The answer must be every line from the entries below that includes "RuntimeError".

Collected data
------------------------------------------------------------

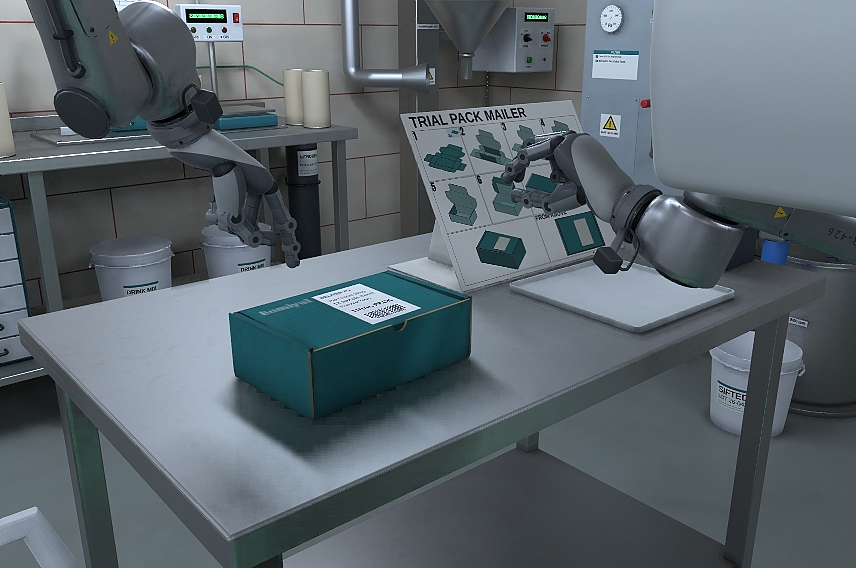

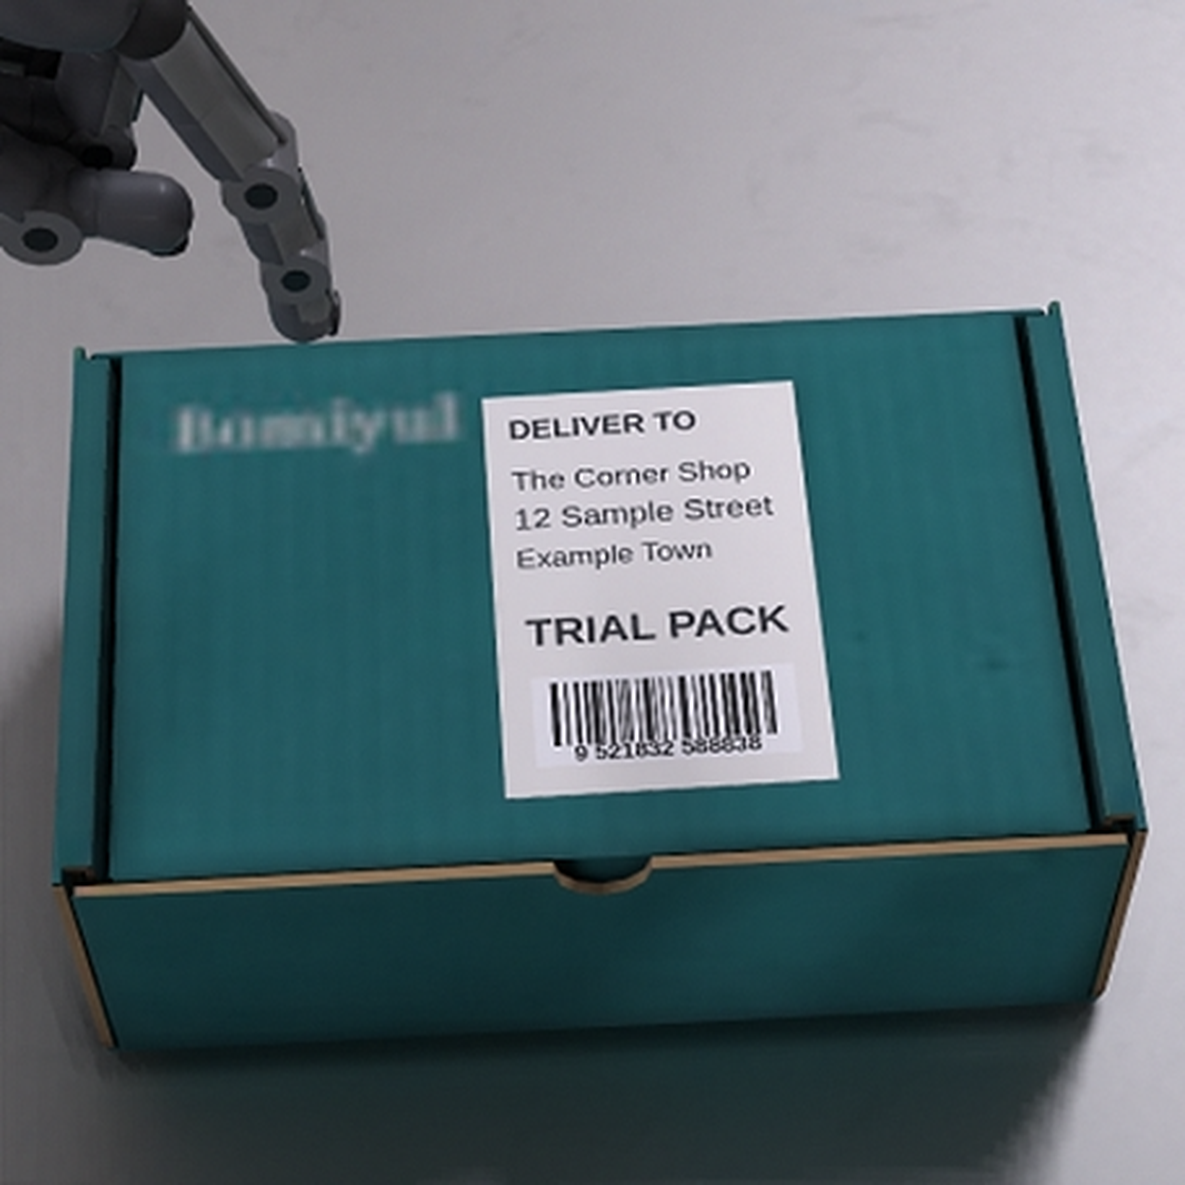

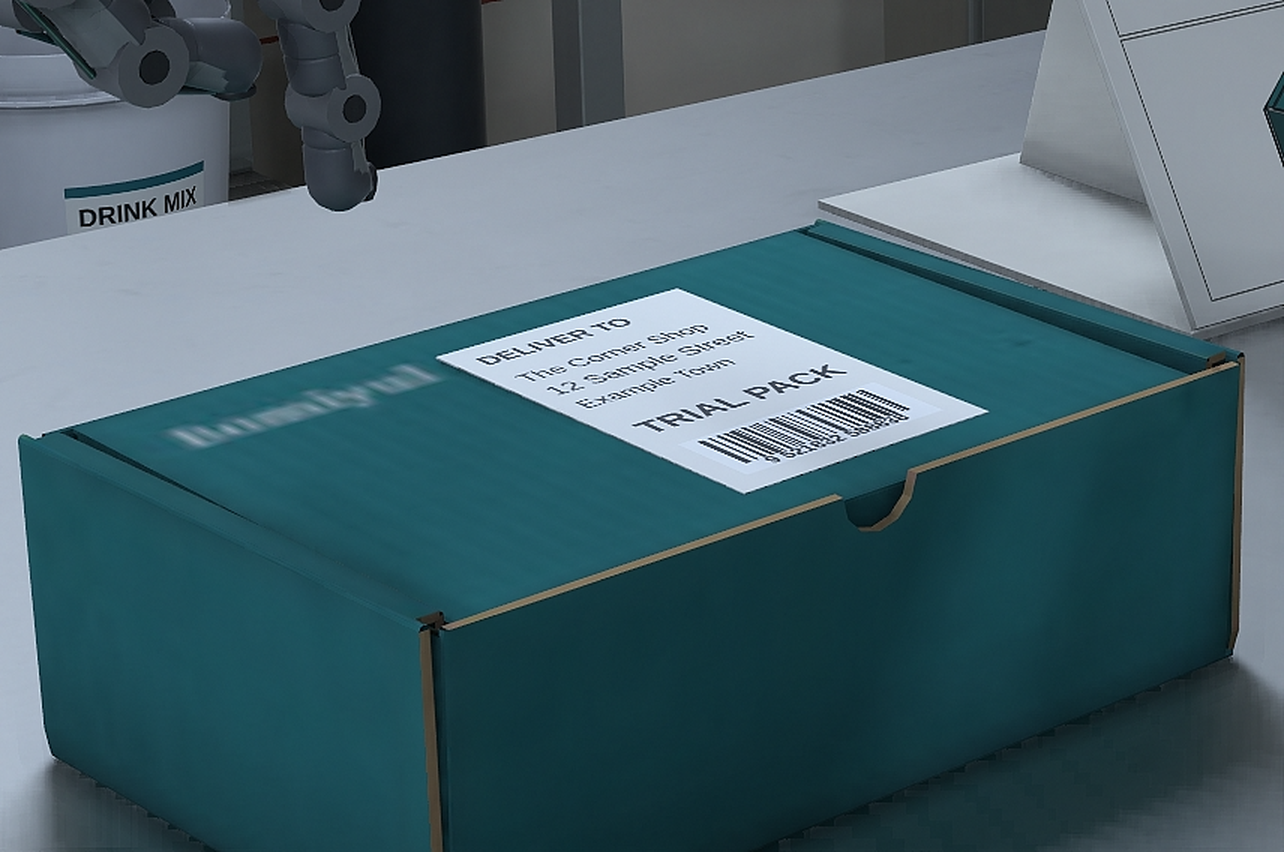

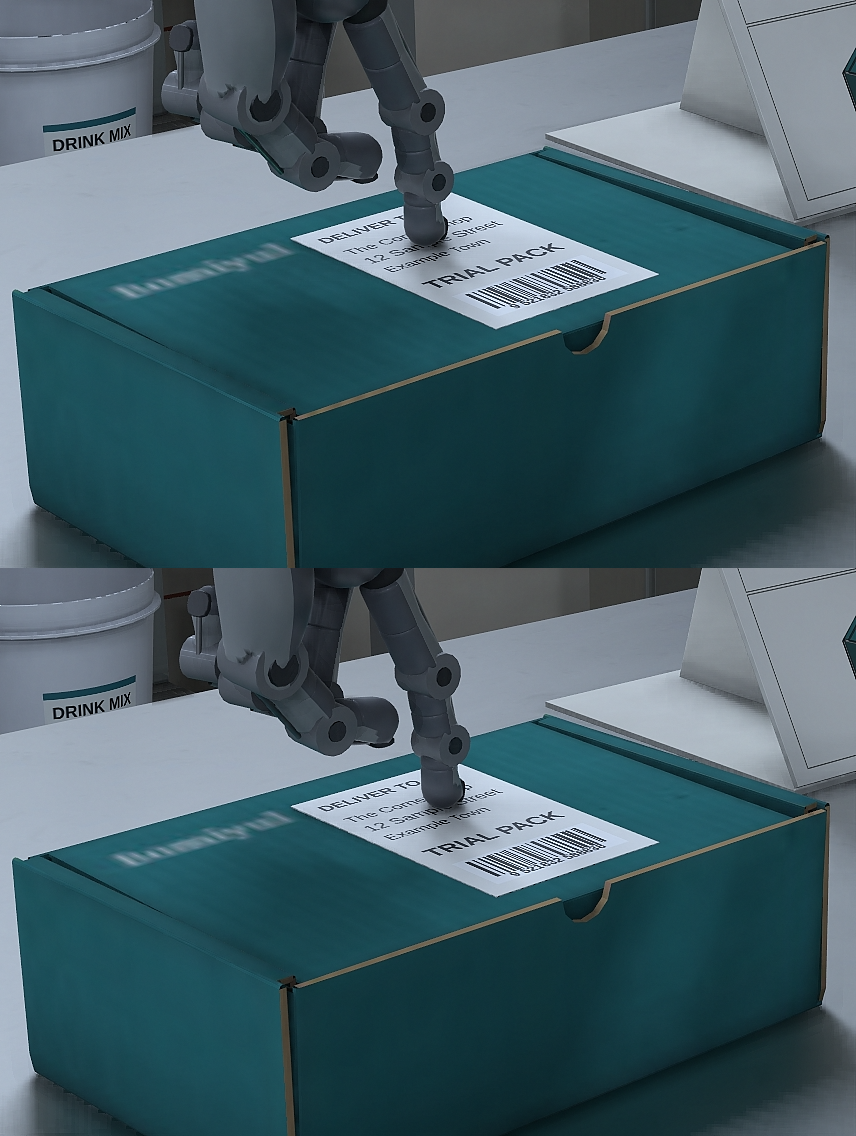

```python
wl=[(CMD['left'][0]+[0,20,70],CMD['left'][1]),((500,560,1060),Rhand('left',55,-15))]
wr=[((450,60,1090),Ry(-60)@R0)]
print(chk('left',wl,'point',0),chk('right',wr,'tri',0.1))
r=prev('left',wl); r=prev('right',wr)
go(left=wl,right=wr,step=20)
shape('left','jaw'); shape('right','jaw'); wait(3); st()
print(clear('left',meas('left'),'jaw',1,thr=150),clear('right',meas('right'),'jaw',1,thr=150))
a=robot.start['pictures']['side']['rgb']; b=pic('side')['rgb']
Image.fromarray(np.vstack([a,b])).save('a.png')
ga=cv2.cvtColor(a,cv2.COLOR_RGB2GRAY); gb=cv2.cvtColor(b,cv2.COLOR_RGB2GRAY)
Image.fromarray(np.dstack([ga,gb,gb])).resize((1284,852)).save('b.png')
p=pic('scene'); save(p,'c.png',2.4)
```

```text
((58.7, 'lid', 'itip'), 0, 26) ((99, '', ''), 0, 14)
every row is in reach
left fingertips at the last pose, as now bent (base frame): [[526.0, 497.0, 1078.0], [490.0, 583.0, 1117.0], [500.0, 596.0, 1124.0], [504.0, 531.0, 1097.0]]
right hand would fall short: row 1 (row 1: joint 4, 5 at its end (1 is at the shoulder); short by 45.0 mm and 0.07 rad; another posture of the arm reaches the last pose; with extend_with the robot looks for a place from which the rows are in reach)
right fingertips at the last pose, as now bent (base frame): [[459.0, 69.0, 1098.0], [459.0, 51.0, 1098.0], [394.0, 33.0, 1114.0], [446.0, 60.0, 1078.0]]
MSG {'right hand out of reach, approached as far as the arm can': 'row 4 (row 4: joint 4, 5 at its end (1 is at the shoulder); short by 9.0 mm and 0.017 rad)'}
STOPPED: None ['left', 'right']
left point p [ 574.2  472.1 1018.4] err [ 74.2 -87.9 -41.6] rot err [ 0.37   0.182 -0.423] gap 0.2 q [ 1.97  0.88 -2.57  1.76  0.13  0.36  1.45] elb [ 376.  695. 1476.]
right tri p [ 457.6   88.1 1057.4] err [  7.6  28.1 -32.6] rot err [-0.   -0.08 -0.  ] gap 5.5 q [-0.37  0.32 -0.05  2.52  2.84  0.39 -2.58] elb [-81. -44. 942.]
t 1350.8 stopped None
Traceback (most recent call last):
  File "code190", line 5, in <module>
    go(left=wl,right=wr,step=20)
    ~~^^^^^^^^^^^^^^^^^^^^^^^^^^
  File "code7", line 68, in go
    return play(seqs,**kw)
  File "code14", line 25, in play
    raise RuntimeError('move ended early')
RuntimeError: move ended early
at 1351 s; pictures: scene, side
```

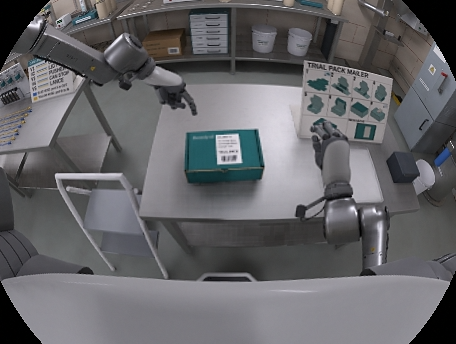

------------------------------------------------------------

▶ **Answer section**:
    raise RuntimeError('move ended early')
RuntimeError: move ended early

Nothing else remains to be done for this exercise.